I write because ritual abuse is happening around the world, and so many people don’t know about it, and the ones who do know are ill-equipped to help survivors.

Ritual abuse is one of the most devastating things a person can experience. And it’s not enough that we had to endure it; if we do manage to survive, then we have to endure the isolation, the stigmatism, the rejection, the disbelief, the denial, the platitudes, the ignorant and irrelevant attempts to “help” us recover, and the judgment and misunderstanding of 98% of other non-ritually-abused people we will ever know or meet in our lives, should we choose to share this part of our experience. We must either choose to appear evasive and deceptive by not letting anyone deeply know us, or we must choose to be mishandled and sustain further emotional damage by (often well-meaning) people who don’t have the first clue what we’ve been through or what we need – even when we tell them. Ritual abuse survivors need friends and communities who know how to hold space for them and not prolong or exacerbate the emotional damage that has already been done. They need safety and compassion. They need resources for recovery.

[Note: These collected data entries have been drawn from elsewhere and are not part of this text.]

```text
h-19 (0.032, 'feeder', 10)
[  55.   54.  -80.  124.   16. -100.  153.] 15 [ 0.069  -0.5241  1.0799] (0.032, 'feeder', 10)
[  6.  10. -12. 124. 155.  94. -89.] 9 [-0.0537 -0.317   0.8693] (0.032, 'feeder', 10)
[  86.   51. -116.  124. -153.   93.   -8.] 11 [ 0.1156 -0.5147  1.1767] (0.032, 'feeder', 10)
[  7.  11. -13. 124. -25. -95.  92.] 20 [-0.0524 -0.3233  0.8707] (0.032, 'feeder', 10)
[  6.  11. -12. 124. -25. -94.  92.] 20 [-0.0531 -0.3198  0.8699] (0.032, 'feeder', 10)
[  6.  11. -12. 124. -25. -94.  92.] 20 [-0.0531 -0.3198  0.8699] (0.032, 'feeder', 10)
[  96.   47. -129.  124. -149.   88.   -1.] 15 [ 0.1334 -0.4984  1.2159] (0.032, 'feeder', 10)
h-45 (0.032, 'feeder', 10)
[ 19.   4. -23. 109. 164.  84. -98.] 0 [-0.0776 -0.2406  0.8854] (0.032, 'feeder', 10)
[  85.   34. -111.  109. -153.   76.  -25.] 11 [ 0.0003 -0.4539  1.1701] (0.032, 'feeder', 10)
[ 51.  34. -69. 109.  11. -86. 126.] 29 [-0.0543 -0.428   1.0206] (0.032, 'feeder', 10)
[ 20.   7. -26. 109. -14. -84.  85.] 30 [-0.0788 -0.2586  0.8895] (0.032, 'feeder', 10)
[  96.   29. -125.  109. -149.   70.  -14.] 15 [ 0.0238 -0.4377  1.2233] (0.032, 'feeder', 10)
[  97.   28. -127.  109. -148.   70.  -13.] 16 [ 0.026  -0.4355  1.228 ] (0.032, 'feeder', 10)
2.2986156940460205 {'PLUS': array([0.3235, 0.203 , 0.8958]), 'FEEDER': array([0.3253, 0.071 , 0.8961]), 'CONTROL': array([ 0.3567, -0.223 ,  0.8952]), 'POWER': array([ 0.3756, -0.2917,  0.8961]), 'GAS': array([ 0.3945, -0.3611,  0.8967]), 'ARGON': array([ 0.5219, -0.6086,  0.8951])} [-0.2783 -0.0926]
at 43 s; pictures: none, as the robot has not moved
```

I write because people who struggle to recover from traumatic experiences – with or without DID – need and deserve more and better care than they currently have access to.

Healing and wholeness – whatever that looks like to the individual – should not be only for the wealthy and privileged. The majority of trustworthy, helpful resources for trauma survivors (in the USA) are so expensive and out of reach for the average survivor that they send the message that health is only for the rich. Every person deserves a chance to live a life they’re at peace with. Every person deserves to have access to resources, regardless of cost, that can help them recover from traumatic experiences they did not invite upon themselves, but yet have to take responsibility for, just the same.

I write because people need to know they’re not alone.

Whether the readers are trauma survivors themselves, those with DID, those without DID, friends, family or loved ones of any of the above, people need to know they’re not alone. We’re out here, too, and we’re trying to find our way in the dark just like you are. Maybe we can catch hold of each other’s hands, and help each other.